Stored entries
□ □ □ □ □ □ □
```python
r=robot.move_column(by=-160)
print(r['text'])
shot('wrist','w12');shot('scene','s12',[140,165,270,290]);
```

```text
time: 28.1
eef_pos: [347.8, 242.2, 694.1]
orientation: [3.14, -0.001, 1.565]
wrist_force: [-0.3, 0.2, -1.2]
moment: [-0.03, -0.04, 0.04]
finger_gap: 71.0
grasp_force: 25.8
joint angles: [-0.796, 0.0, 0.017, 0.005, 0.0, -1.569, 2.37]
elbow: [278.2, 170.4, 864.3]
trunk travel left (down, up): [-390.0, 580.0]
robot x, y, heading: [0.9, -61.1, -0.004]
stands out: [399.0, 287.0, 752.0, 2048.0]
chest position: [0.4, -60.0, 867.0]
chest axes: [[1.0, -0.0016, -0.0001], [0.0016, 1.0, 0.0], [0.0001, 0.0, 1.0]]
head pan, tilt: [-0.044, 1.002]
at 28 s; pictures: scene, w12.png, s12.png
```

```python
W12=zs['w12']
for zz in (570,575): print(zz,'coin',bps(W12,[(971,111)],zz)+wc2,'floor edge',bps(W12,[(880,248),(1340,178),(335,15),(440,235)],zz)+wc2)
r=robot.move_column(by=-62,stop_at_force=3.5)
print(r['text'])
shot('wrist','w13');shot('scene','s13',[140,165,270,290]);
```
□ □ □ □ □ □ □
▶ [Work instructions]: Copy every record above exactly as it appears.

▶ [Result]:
```python
r=robot.move_column(by=-160)
print(r['text'])
shot('wrist','w12');shot('scene','s12',[140,165,270,290]);
```

```text
time: 28.1
eef_pos: [347.8, 242.2, 694.1]
orientation: [3.14, -0.001, 1.565]
wrist_force: [-0.3, 0.2, -1.2]
moment: [-0.03, -0.04, 0.04]
finger_gap: 71.0
grasp_force: 25.8
joint angles: [-0.796, 0.0, 0.017, 0.005, 0.0, -1.569, 2.37]
elbow: [278.2, 170.4, 864.3]
trunk travel left (down, up): [-390.0, 580.0]
robot x, y, heading: [0.9, -61.1, -0.004]
stands out: [399.0, 287.0, 752.0, 2048.0]
chest position: [0.4, -60.0, 867.0]
chest axes: [[1.0, -0.0016, -0.0001], [0.0016, 1.0, 0.0], [0.0001, 0.0, 1.0]]
head pan, tilt: [-0.044, 1.002]
at 28 s; pictures: scene, w12.png, s12.png
```

```python
W12=zs['w12']
for zz in (570,575): print(zz,'coin',bps(W12,[(971,111)],zz)+wc2,'floor edge',bps(W12,[(880,248),(1340,178),(335,15),(440,235)],zz)+wc2)
r=robot.move_column(by=-62,stop_at_force=3.5)
print(r['text'])
shot('wrist','w13');shot('scene','s13',[140,165,270,290]);
```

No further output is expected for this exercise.